Southfield Fire Chief Johnny Menifee has also defended his crew, insisting that each had followed protocol and administered lifesaving aid as required.
‘They feel terrible. They can’t imagine how this possibly had happened. They’re emotionally upset,’ Menifee said of the officers in August. ‘What transpired with Ms Beauchamp is unique and unsettling, we know there is evidence out there that this sort of thing happened before.’
While Menifee declined to speculate how Beauchamp was revived after showing no signs of life, he invoked the so-called Lazarus syndrome or phenomenon, which is defined as a delayed return of spontaneous circulation after CPR has stopped. It is named after Lazarus of Bethany, who according to the Bible was resurrected by Jesus Christ four days after his death.
However, the Beauchamp family’s suit accuses Menifee’s department of negligence. The suit claims Storms had stopped CPR for five minutes before calling a physician at Ascension Providence Hospital in Southfield for permission to do so.
Storms is then accused of providing the physician with erroneous information that led to Beauchamp wrongfully being pronounced dead.
Prior to halting CPR, a monitor showed electrical activity, the lawsuit states. It also claims that after concluding that Beauchamp was dead, none of the four first-responders at the scene tried to verify circulation or listen for breath sounds ‘despite CO2 levels indicating respiration.’

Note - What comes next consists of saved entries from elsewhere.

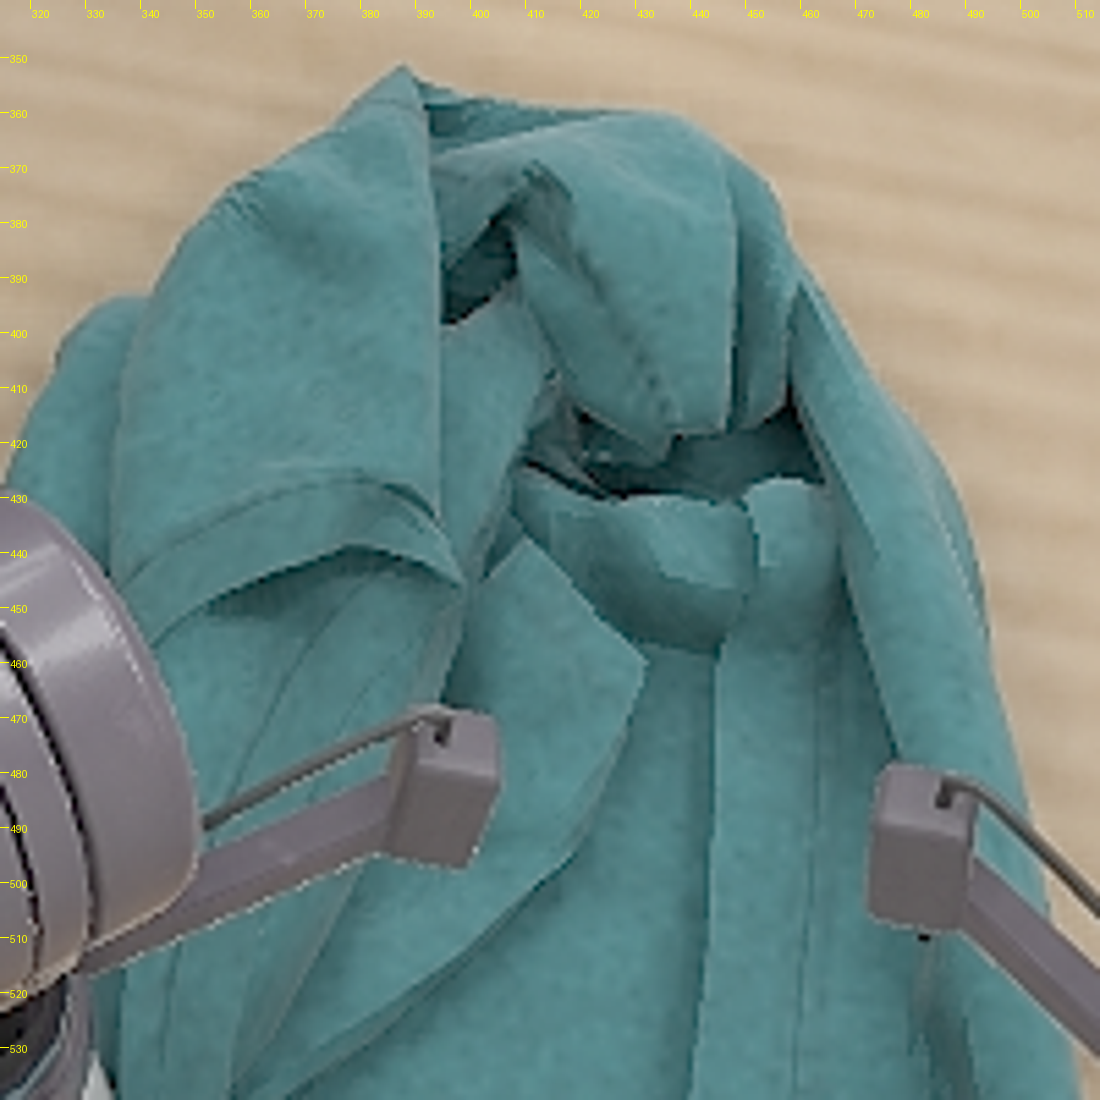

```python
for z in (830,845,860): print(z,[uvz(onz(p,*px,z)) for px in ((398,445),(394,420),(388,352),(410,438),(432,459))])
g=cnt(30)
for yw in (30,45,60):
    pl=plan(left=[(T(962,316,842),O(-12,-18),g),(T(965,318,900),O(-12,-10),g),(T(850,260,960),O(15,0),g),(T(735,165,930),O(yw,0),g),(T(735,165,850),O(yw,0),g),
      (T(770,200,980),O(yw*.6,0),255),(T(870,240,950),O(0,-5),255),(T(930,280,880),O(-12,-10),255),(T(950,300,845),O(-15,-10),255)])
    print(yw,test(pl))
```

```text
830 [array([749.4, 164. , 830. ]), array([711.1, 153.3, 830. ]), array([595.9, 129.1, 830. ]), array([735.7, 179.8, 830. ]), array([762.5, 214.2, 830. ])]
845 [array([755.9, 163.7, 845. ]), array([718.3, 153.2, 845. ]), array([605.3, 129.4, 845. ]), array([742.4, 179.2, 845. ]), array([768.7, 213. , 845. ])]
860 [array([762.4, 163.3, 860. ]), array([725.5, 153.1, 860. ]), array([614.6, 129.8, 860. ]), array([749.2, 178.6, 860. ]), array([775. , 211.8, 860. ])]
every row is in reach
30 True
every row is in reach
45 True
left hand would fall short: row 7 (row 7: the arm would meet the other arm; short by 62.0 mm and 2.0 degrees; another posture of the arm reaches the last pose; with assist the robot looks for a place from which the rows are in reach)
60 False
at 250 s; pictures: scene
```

EMT’s & Paramedics culpability
When asked last month if Beauchamp’s disability played a role in the erroneous declaration of death, Fieger said it was very likely.

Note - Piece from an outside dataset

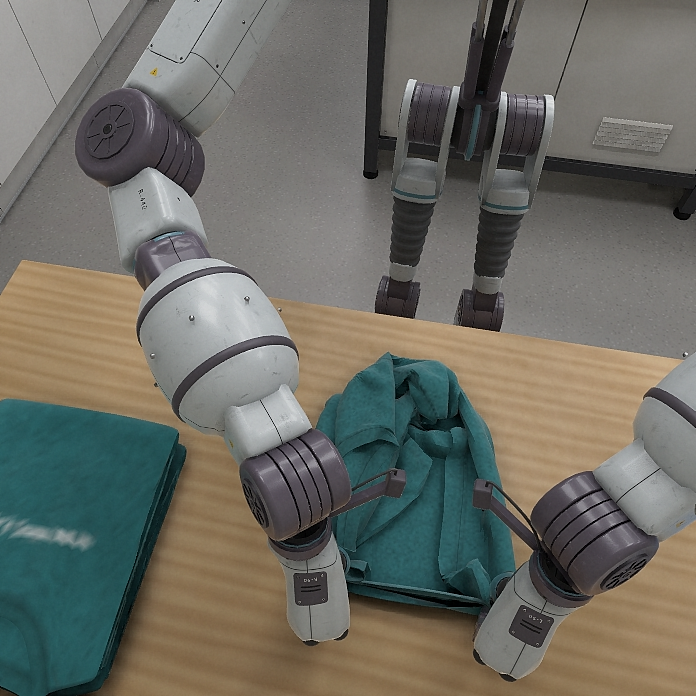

‘She’s been disabled since birth. She requires constant care,’ the attorney said. ‘I believe her relatively fragile condition probably contributed to the false belief by the authorities she had deceased. My guess is it certainly played some role.’
Menifee pushed back against Fieger’s claim, saying that his firefighters are ‘very professional.’
He continued: ‘I’ve never had an issue with any firefighter looking at any diversity issued with a patient.. we pride ourselves on delivering the best service for every citizen.’
The family’s four-count lawsuit alleges violation of the 14th amendment by the four first-responders, intentional infliction of emotional distress by all defendants, gross negligence and wanton/willful misconduct by the four first-responders, and further liability by the City of Southfield.
The defendants have 21 days from receipt of the summons to respond to the suit.